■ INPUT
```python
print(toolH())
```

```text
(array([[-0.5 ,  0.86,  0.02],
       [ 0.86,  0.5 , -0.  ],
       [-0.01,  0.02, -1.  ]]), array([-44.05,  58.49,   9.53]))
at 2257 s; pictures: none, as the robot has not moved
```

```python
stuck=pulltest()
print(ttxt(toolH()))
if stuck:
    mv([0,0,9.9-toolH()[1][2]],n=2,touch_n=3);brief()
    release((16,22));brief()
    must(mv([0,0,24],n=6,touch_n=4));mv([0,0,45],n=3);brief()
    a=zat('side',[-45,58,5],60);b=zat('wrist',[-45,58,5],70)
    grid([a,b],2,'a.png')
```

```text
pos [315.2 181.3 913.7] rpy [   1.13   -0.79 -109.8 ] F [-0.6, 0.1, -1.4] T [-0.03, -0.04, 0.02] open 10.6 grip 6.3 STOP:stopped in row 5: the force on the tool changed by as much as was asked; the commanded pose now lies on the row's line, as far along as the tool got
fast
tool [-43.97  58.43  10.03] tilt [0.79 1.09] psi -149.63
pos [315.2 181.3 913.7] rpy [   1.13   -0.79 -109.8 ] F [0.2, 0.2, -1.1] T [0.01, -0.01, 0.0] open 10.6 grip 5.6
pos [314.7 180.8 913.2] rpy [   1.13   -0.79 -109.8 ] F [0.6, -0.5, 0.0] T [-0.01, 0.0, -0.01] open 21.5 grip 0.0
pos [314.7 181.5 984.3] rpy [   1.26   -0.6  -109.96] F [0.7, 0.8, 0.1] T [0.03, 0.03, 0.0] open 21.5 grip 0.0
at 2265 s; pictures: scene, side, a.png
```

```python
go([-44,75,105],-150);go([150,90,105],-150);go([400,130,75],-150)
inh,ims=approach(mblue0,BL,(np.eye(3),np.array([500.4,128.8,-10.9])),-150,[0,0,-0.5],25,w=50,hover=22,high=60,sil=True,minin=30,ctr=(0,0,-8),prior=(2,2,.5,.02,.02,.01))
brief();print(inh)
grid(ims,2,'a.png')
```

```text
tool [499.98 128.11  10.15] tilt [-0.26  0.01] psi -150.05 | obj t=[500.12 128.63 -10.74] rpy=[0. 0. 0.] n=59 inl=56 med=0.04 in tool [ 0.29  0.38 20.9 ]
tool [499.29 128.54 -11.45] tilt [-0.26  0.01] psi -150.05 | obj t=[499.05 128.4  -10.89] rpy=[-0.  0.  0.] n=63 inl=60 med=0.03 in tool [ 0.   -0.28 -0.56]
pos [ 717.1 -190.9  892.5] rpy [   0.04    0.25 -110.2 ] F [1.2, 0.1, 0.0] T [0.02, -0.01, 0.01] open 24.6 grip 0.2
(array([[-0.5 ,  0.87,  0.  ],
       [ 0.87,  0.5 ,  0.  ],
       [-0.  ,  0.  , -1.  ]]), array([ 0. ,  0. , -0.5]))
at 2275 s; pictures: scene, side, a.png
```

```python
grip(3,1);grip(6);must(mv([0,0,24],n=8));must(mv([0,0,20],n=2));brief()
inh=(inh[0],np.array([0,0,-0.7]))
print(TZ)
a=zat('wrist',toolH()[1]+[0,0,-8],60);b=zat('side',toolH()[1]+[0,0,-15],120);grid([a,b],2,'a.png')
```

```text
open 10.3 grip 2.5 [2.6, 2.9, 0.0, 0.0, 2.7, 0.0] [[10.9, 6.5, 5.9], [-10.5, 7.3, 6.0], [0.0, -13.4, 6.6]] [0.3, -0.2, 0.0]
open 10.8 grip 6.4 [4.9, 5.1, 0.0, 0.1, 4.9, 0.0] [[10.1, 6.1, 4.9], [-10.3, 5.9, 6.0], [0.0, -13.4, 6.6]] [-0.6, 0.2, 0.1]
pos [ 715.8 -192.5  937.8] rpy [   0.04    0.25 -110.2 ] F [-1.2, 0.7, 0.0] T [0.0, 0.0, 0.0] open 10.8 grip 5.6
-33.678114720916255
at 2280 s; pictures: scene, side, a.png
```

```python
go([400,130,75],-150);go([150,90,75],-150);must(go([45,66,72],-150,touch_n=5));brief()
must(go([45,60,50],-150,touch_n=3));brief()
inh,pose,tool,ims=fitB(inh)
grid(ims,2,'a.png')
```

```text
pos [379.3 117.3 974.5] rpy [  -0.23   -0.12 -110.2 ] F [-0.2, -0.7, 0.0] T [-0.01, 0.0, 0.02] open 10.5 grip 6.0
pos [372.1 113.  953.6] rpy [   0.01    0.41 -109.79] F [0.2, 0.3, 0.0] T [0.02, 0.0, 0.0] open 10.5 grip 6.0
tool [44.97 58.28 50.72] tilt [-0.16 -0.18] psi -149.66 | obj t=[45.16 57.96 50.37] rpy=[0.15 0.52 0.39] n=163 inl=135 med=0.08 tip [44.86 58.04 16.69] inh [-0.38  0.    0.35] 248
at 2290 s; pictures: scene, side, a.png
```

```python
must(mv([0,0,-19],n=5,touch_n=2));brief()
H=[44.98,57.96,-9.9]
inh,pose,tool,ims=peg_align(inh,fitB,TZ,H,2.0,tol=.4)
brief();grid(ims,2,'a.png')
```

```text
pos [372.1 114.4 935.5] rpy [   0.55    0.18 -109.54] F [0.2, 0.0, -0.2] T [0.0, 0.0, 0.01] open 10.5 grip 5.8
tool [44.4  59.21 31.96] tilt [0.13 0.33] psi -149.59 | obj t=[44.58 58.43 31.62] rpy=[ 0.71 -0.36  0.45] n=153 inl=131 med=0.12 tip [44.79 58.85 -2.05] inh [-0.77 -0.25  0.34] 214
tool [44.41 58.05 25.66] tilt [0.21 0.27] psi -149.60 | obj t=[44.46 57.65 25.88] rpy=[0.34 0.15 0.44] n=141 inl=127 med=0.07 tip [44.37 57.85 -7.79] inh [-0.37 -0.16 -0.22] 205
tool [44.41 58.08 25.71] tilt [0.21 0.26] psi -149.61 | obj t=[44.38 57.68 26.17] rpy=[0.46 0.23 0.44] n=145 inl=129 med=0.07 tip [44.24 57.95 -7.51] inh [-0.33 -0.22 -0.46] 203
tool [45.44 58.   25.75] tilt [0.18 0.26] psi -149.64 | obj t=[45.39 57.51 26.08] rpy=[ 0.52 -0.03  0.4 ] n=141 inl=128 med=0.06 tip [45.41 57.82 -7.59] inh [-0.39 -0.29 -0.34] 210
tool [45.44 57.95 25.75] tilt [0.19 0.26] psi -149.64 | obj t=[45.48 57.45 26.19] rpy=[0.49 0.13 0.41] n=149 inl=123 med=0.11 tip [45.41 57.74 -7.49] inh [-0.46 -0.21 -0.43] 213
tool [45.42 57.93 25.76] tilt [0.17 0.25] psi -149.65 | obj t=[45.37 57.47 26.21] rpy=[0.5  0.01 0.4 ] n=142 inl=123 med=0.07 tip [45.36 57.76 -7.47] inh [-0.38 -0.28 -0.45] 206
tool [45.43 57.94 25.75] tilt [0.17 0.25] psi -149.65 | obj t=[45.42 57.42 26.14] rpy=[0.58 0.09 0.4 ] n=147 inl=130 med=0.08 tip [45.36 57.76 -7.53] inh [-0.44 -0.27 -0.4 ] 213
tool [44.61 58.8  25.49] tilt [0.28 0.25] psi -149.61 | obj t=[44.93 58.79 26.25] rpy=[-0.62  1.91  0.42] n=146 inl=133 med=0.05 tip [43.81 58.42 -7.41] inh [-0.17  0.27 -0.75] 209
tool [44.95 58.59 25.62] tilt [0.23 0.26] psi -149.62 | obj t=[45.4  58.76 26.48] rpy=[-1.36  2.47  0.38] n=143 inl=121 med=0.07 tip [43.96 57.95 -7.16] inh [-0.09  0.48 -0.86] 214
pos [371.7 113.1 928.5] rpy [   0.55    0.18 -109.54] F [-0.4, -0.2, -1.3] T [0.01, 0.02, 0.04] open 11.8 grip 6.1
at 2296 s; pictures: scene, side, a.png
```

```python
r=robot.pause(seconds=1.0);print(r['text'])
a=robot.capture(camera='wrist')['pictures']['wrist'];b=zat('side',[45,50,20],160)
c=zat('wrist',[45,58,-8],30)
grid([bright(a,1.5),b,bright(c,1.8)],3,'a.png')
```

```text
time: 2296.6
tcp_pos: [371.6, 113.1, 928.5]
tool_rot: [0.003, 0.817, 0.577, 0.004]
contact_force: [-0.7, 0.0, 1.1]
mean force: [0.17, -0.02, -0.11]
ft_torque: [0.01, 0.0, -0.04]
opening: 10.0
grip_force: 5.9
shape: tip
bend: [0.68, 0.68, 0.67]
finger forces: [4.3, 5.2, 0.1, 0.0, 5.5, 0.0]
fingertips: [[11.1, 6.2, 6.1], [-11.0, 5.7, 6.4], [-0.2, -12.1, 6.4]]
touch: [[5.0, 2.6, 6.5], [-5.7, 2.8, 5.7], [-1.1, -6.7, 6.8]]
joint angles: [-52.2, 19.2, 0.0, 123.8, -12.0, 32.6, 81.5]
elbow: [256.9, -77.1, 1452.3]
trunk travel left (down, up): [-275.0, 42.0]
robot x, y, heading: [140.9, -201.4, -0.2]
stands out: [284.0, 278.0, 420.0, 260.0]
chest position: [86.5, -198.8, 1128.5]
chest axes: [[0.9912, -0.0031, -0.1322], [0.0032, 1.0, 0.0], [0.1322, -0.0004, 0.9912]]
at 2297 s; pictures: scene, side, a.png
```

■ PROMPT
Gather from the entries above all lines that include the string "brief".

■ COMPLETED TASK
    mv([0,0,9.9-toolH()[1][2]],n=2,touch_n=3);brief()
    release((16,22));brief()
    must(mv([0,0,24],n=6,touch_n=4));mv([0,0,45],n=3);brief()
brief();print(inh)
grip(3,1);grip(6);must(mv([0,0,24],n=8));must(mv([0,0,20],n=2));brief()
go([400,130,75],-150);go([150,90,75],-150);must(go([45,66,72],-150,touch_n=5));brief()
must(go([45,60,50],-150,touch_n=3));brief()
must(mv([0,0,-19],n=5,touch_n=2));brief()
brief();grid(ims,2,'a.png')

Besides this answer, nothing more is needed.